Author disclaimer: As always, keep in mind that I am at best some random guy on the internet. This article deals with food safety - my official recommendation on this is that you only eat food that has been properly stored, sterilized right in front of you, then tested for any possible risks by a crack team of highly-trained scientists.
I’ve been thinking a lot about overnight pizza. If you will, consider this scenario:
As a classy person, you decided to spend your evening as all persons of class do: you ordered a pepperoni pizza, drank several ounces of mid-quality bourbon, and fell asleep on the couch watching Good Omens. The next morning, your sleep-fogged eyes light upon a dilemma: the last few slices of pizza sit, boxed, on your coffee table. You forgot to refrigerate them.
You check to make sure, but it turns out you didn’t stop liking pizza overnight. Your hangover is crying out for the headache-soothing effects of the grease. At the same time, you don’t like violent stomach cramps much and like dying even less. Do you eat the pizza?

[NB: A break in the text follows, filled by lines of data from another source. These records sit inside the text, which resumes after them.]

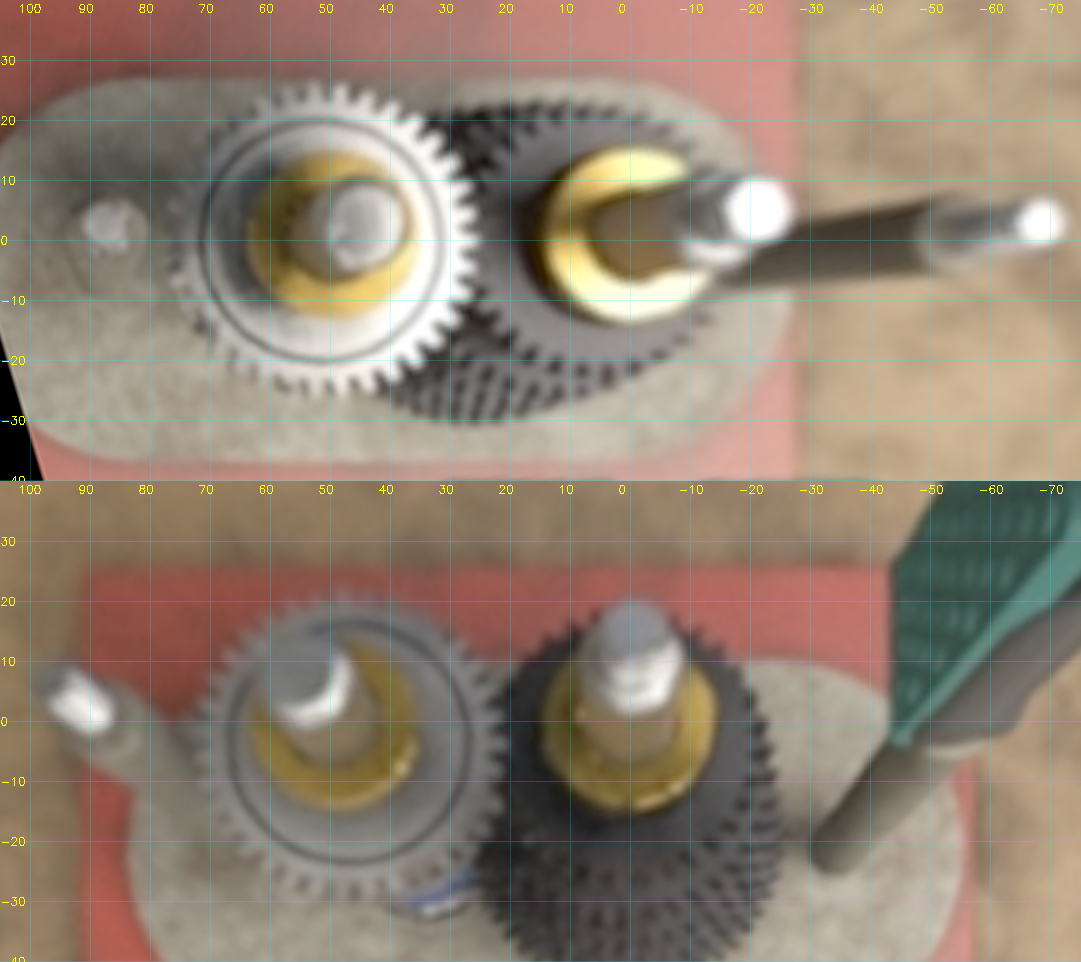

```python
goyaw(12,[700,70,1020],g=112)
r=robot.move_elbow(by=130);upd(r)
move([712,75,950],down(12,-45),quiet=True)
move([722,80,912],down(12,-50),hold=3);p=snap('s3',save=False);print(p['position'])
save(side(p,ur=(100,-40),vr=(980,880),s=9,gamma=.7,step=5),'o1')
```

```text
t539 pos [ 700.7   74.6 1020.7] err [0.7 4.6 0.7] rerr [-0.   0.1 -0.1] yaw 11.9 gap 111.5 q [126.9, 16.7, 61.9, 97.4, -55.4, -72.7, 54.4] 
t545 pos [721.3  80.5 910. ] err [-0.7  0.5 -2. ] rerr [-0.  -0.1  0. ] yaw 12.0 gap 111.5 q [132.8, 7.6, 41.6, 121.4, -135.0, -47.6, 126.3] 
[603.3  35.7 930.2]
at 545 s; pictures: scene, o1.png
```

The two sides of this argument are pretty well represented in the self contained environment of this tweet1:
The two sides here are roughly “common-sense” vs. “deference to authority”. I think that Richard (the video guy) is working from an experience-driven opinion - basically, that while “leaving food out” is something that can give you food poisoning in theory, leaving pizza out overnight never actually does this in practice. He’s done it a bunch of times, I’ve done it a bunch of times; we both know people who have done it a bunch of times and it’s never actually panned out that anybody got ill or died from it. For us, it’s wasted food for no reason at all.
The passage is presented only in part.